Taglocity, by comparison, I find eminently useful. It has a very unassuming presence in the Outlook user interface, just a tool bar (which Xobni seems to disable during installtion) and a tag line at the bottom of email windows.

Taglocity Toolbar (new window)

 The point of Taglocity is to allow you to have threaded conversations with other people, whether they are using Taglocity or not. So if you tag an email and send it to a client, their reply comes back already tagged. Also, Taglocity integrates its tags with Outlook categories, so all of the relevant tools that already exist within Outlook automatically work with the tags.

And there’s more. Taglocity allows me to share my tags (and even my emails if I want) with friends or colleagues. I just create a group on the Taglocity site and invite people to join it. This makes it pretty valuable as a piece of groupware, especially in virtual teams. For example, colleagues of mine at the Intranet Benchmarking Forum are experimenting with Taglocity using a set of around 60 shared tags and so far the results are pretty encouraging.

Taglocity is currently in its version 2.0 beta but seems fairly stable. The plug-in and associated account are still free, but personally I would have no hesitation in paying a reasonable charge for the services offered.

Just off to unintall Xobni (again)…

Paying tax the fun way!

Wednesday, July 2nd, 2008

Well, not exactly. While the UK’s beloved HMRC (Her Majesty’s Revenue and Customs) has come a long way with its online services, they seemed to have stopped short of providing a good user experience.

The problem appears to be that us technologists are very enthusiastic about deciding exactly what constitutes a user error, and punishing transgressors appropriately for them. So, for example, let’s consider the following example: 

Error message repremanding user for failing to make a choice when only one option is displayed

Users do this all the time. There is no choice to be made and the empty radio button does not provide an adequate visual cue that something needs to be done.

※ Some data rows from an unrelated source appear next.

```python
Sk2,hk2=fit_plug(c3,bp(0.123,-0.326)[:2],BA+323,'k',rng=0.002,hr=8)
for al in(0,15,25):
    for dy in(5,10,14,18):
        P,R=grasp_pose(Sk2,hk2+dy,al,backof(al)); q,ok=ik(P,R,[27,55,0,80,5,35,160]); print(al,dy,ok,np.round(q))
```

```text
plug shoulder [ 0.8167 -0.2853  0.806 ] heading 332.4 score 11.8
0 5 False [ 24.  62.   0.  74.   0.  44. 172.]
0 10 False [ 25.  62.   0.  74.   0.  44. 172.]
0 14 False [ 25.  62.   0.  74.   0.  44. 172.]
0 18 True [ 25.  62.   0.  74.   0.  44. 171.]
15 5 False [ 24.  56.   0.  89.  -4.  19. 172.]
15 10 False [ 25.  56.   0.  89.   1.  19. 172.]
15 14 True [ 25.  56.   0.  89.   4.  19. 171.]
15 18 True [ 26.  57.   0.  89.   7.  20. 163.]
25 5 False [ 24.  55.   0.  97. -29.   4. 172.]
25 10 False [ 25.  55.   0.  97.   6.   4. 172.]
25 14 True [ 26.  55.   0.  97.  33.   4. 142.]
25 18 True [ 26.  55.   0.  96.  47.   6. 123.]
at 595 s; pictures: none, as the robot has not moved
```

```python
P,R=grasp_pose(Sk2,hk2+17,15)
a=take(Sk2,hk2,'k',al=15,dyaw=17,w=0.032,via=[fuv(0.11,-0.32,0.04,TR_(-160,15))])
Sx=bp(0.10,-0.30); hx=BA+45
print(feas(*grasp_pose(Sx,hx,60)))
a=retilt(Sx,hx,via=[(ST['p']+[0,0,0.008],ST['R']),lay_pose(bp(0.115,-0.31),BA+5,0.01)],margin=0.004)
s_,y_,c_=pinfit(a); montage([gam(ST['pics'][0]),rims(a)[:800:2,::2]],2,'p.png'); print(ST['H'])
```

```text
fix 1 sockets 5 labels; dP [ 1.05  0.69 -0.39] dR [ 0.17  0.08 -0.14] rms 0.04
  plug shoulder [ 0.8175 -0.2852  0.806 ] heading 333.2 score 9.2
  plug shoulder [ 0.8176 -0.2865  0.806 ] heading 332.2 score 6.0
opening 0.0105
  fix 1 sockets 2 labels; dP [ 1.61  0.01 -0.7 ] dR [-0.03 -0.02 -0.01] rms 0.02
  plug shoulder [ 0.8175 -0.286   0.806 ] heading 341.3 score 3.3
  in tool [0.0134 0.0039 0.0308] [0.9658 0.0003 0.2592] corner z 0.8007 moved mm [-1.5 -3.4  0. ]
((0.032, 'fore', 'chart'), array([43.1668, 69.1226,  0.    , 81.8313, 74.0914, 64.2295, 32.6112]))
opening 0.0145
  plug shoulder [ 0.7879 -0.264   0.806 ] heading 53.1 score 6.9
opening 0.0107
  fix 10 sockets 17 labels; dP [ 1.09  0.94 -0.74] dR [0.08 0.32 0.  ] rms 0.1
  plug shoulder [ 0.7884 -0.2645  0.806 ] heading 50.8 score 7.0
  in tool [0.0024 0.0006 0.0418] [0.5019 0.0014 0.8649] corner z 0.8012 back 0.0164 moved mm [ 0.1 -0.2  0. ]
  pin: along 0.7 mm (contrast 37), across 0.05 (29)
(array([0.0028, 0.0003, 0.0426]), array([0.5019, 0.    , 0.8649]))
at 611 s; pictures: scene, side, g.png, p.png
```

The Next button was enabled, so being as bad a user as the next when it isn’t my own design I clicked on it and received the ticking-off you see above. I find it very hard to believe that it is really necessary to force the user to make a selection, but disabling the Next button would be an obvious alternative to dealing with a user error. That would require client-side scripting but an equally acceptable alternative would be to select the first item listed by default. But the biggest failing is the lack of empathy that designer of this interaction is suffering from. How does he or she think the customer (taxpayers are customers, right?) is going to react to receiving an error message that appears to deliberately intended to cause frustration?

But there’s more. On the same site, but in a different form, users are required to enter the cash equivalent for tax purposes of a company-supplied car. For this purpose, they are invited to visit a web page that does the calcuation and then to enter the result into the form. It’s a bit clunky, but that is not the only problem. Here is the calculator result:

Page showing cash equivalent of car with a comma as the thousands separator

Notice the comma pound sign and the comma? Trying to copy and paste these figures – from the tool that HMRC recommends – causes a message like this:

Error message stating that the input field must be numeric (it contains a comma output by the calulator)

The really galling thing here is that it is very much easier to write code to ignore unwanted commas than it is to complain about it and force users to put it right. And that really is the smoking gun in most of the empathy-deficient cases I see: the designer has become fixated on handling the error rather than working around it in the interests of good user experience. Sigh.